Epoca Fiorucci
A Ca’ Pesaro, un altro avvincente dialogo tra moda e cultura, questa volta grazie alla pirotecnica creatività di Elio Fiorucci, il celebre creativo milanese scomparso nel 2015, da molti definito il “paladino della moda democratica”.
Comunicato stampa
Fiorucci, figlio di un commerciante di calzature, fu una personalità unica in questo
campo, capace di rivoluzionare la moda e il mercato – quando alla fine degli anni
sessanta portò a Milano lo spirito libero e trasgressivo della Swinging London – e
di formare il gusto di almeno due generazioni di giovani. Le sue idee innovative, le
proposte sempre all’avanguardia rispetto agli input del pronto-moda, l’apertura
ad altri mondi e culture, da cui traeva ispirazione, lo rendevano un fuoriclasse.
Poi c’era la passione per l’arte e l’architettura contemporanea, che portò Fiorucci
a circondarsi di architetti come Sottsass, Mendini, Branzi, De Lucchi – grandi
innovatori al pari suo – o di artisti del calibro di Keith Haring, Jean-Michel
Basquiat, Andy Warhol, ai quali non chiedeva “opere” ma contributi creativi per
realizzare luoghi, narrazioni, eventi dove protagonisti erano la persona e i suoi
desideri. Fiorucci è stato così il primo “stilista” a livello internazionale ad affidare ai
più grandi architetti, grafici e designer la rappresentazione e la comunicazione dei
suoi capi e accessori d’abbigliamento, intesi come estensione delle persone e della
loro identità.
Perché, per Elio, il prodotto, l’oggetto creato, rappresentava lo strumento per
parlare d’altro: “Fiorucci – sostiene Aldo Colonetti – è stato una sorta di Marcel
Duchamp non solo della moda ma, si potrebbe dire, nel modo di disegnare le
cose, gli spazi, le relazioni tra l’oggetto e la persona”.
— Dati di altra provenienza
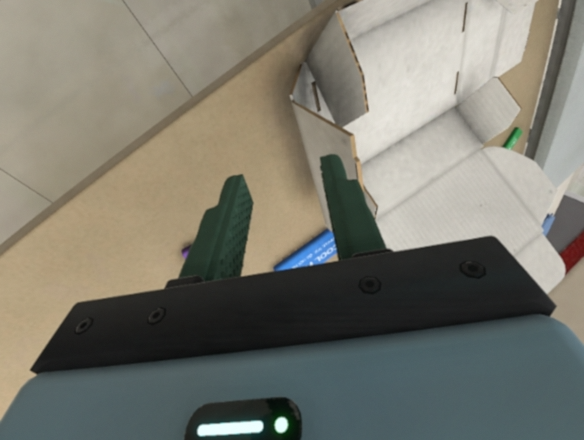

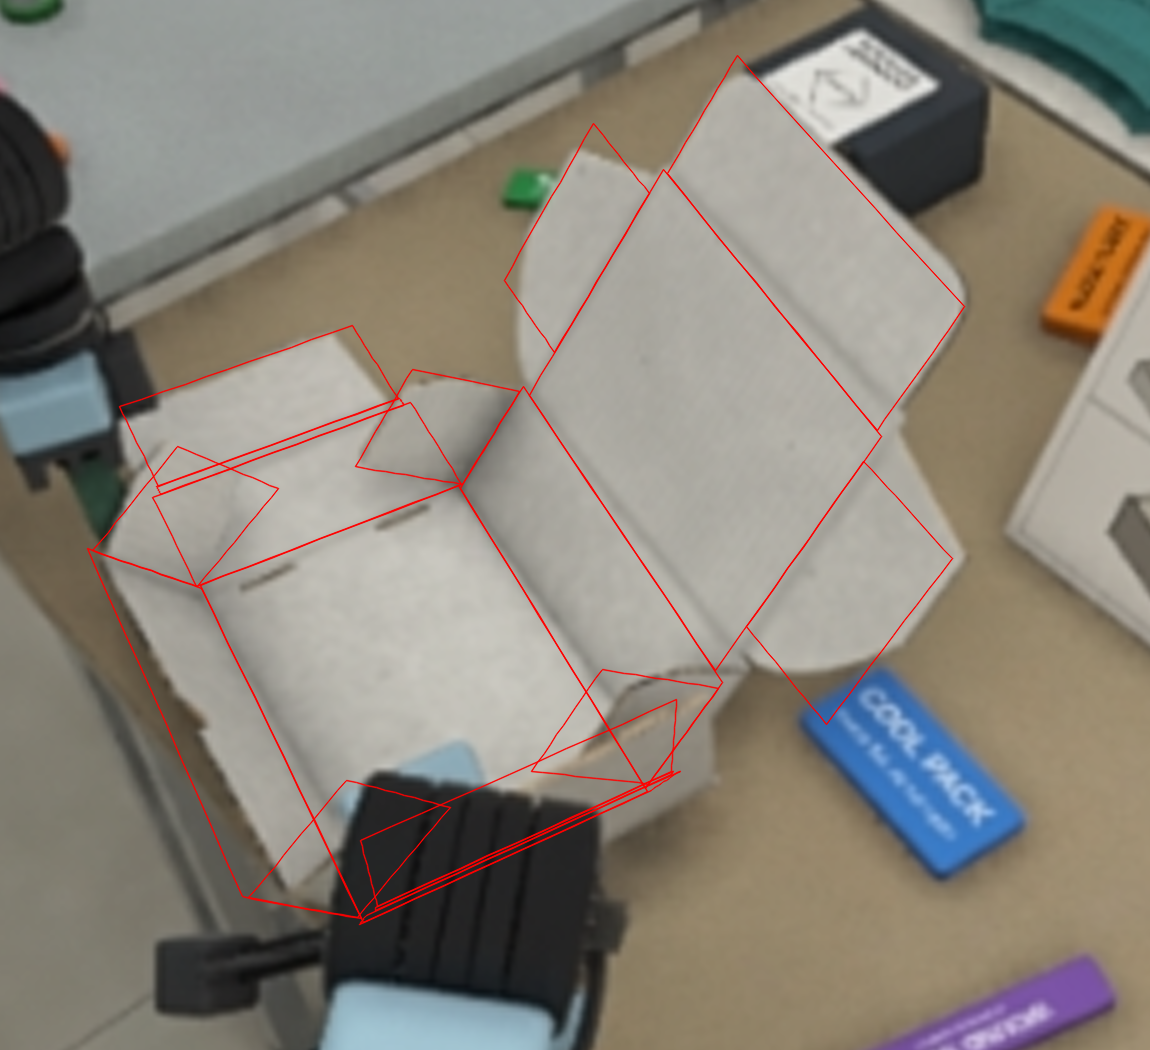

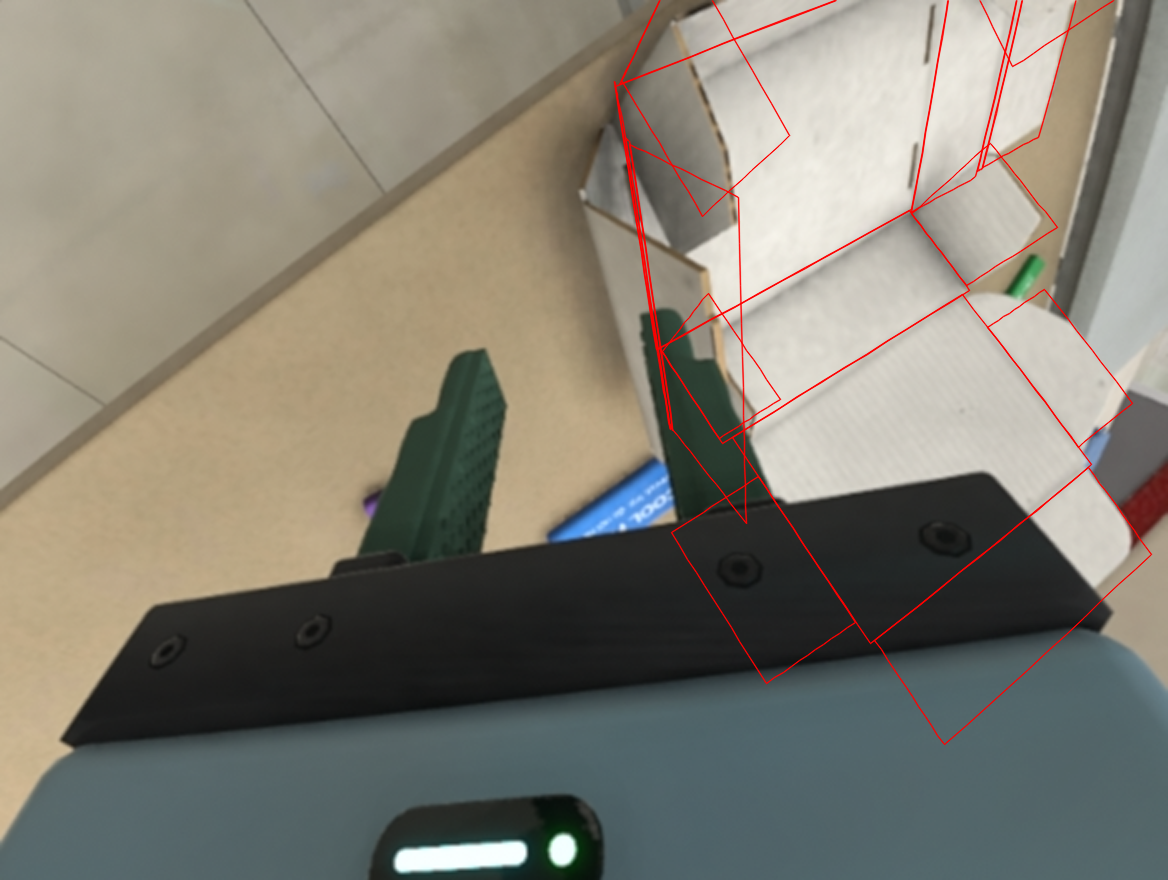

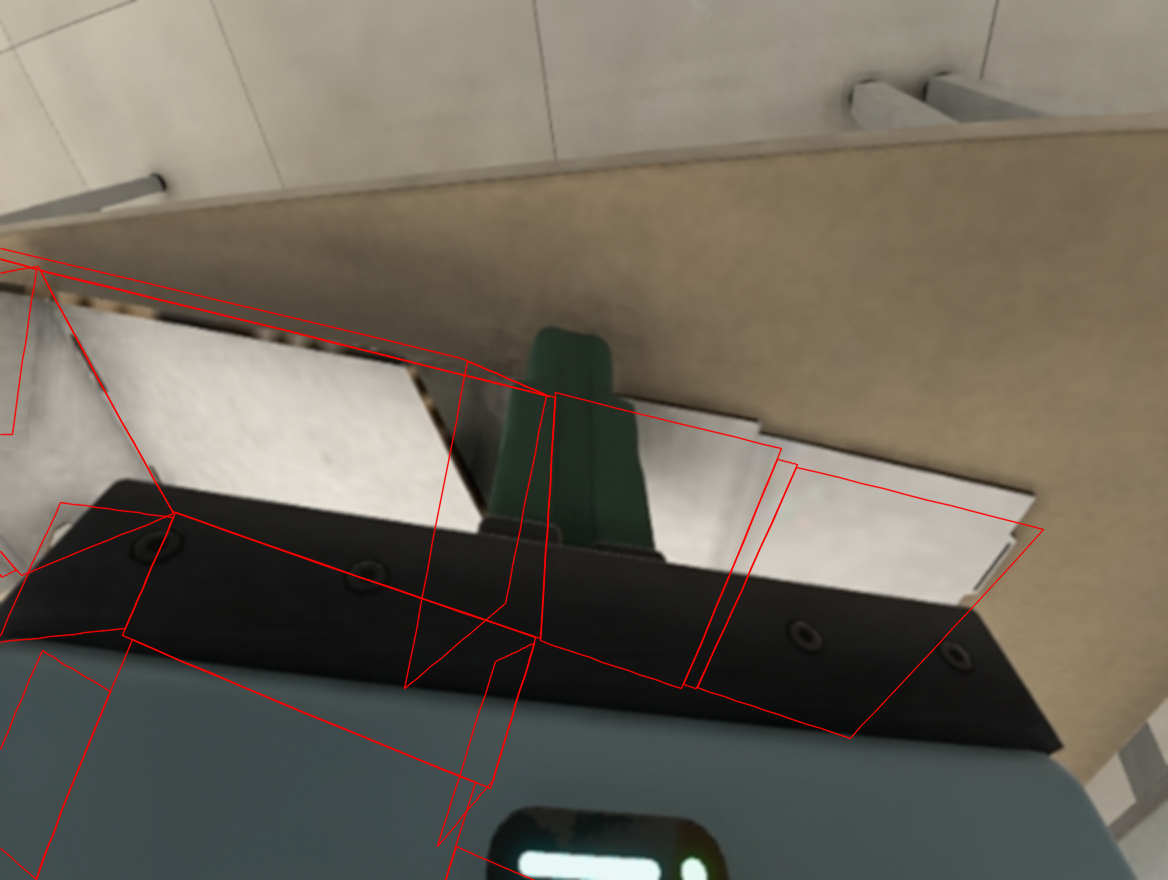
Come lui stesso scriveva, “per cercare idee nuove e progettare, è necessario
guardare gli altri, andare al di là delle apparenze, leggere tra le righe dei linguaggi,
non solo della moda, ma soprattutto della vita quotidiana. Moda per me significa i
diversi modi di vivere il proprio corpo, le proprie abitudini, così che ciascuno sia
in grado di essere se stesso”.
Narrare l’avventura intellettuale di Elio Fiorucci significa dunque ricostruire
un’epoca, una rivoluzione del costume - quella del rock, delle ragazze yè-yè,
dei figli dei fiori, dell’opposizone al gusto borghese - di cui egli è stato al tempo
stesso straordinario interprete e acuto artefice, ma significa anche mettere in luce un
arcipelago di legami, relazioni, di esperienze uniche.